A fenomenologia proposta por Oughourlian não é, portanto, mera especulação. É uma tentativa de elevar as ciências humanas à dignidade das ciências naturais. O que Newton fez com a queda da maçã, ele faz com o desejo. O que a modernidade negou por superstição racionalista, ele recoloca no centro. Magia, feitiçaria, histeria não são absurdos, mas sintomas da lei universal do mimetismo.
É compreensível que tal projeto encontre resistência. Admiti-lo seria renunciar à ilusão de que o homem é o mestre de si mesmo. Seria reconhecer que a liberdade é um produto secundário, não o fundamento. Seria aceitar que o desejo nunca é puro, mas sempre mediado. A modernidade prefere sua ficção confortável.
Mas o preço dessa recusa é alto. Sem reconhecer a mímesis, as sociedades ficam presas em ciclos de violência. O mecanismo sacrificial descrito por Girard mostra isso: quando o desejo mimético explode em rivalidade generalizada, a comunidade precisa eleger uma vítima expiatória para restaurar a ordem. É o bode expiatório que salva, mas é também ele que denuncia a mentira.
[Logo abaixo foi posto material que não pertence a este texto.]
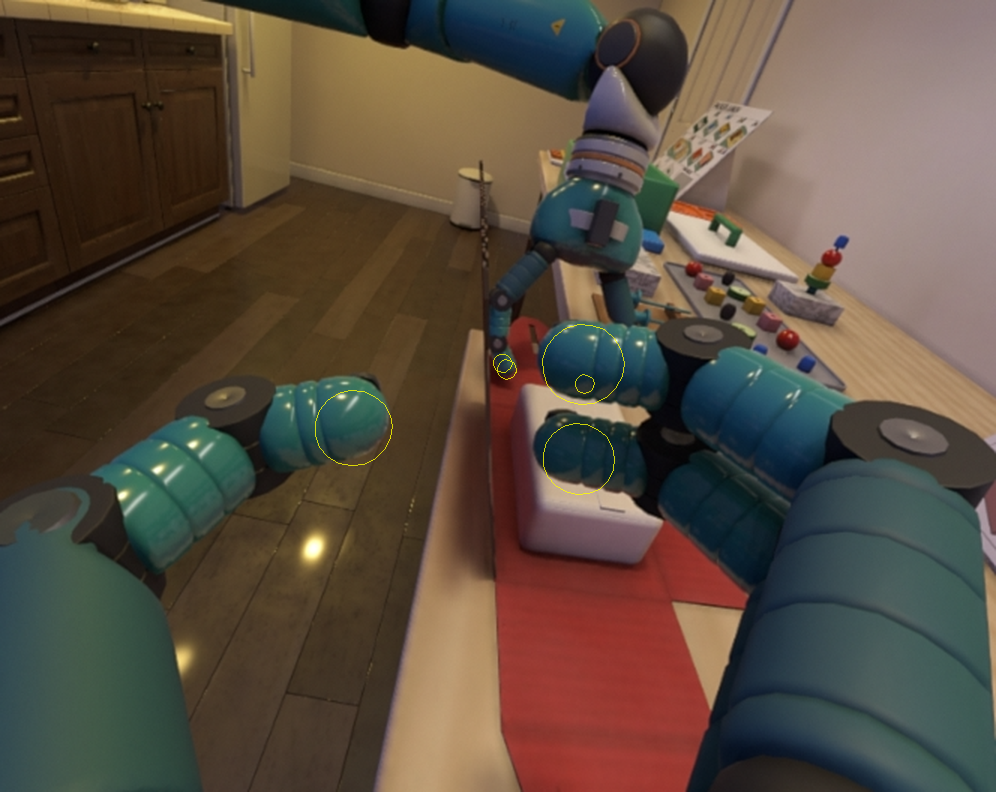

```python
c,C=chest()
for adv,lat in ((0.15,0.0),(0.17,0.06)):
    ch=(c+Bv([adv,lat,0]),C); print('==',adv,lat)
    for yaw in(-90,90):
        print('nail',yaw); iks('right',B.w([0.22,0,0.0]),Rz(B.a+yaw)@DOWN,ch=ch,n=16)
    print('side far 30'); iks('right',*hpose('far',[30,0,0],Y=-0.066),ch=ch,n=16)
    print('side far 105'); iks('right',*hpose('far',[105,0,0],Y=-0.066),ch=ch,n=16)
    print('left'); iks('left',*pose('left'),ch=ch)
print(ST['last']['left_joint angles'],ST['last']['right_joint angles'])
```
Se a mímesis fosse aceita como lei, talvez fosse possível prevenir tais crises. Talvez se pudesse educar para reconhecer o desejo no outro e não cair na armadilha da rivalidade. Talvez se pudesse construir uma psicologia menos ingênua e uma política menos manipulável. Mas isso exigiria coragem intelectual, e coragem é virtude rara.
A ironia é que, mesmo negada, a mímesis continua operando. O cientista que despreza a imitação é ele próprio um imitador, repetindo o desejo de sua comunidade acadêmica. O filósofo que proclama a autonomia do eu está apenas ecoando uma moda intelectual. Não há escapatória: desejar é imitar, e imitar é desejar.
Ao trazer esse debate, Oughourlian não apenas ilumina os bastidores da psique, mas toca o nervo da modernidade. Ele mostra que a soberania do sujeito é uma ilusão tão frágil quanto a crença medieval nos demônios. E talvez mais perigosa, porque impede a ciência de reconhecer suas próprias condições.
O passo seguinte seria dotar essa lei de uma formulação matemática, capaz de prever comportamentos sociais com a mesma precisão com que a física prevê eclipses. Estamos longe disso, mas o princípio já está lançado. O desejo é a gravidade das ciências humanas, e negar isso é viver na sombra de uma mentira reconfortante.
Assim, a mímesis se revela como a força que sustenta a coesão social e, ao mesmo tempo, possibilita a individuação. Sem ela, não haveria nem comunidade nem sujeito. O desejo é a órbita invisível em que se move a consciência. A liberdade, longe de ser uma ruptura, é apenas a arte de dançar dentro dessa órbita. E talvez toda a tragédia humana consista em esquecer essa lei.
No fundo, somos todos planetas errantes, puxados por gravidades que fingimos não ver, orbitando desejos que não escolhemos, mas que nos constituem. A ciência moderna quis abolir essa verdade, mas ela retorna como fantasma nos casos clínicos, nas epidemias sociais, nas paixões políticas. E, como toda lei universal, continuará operando, quer a reconheçamos ou não.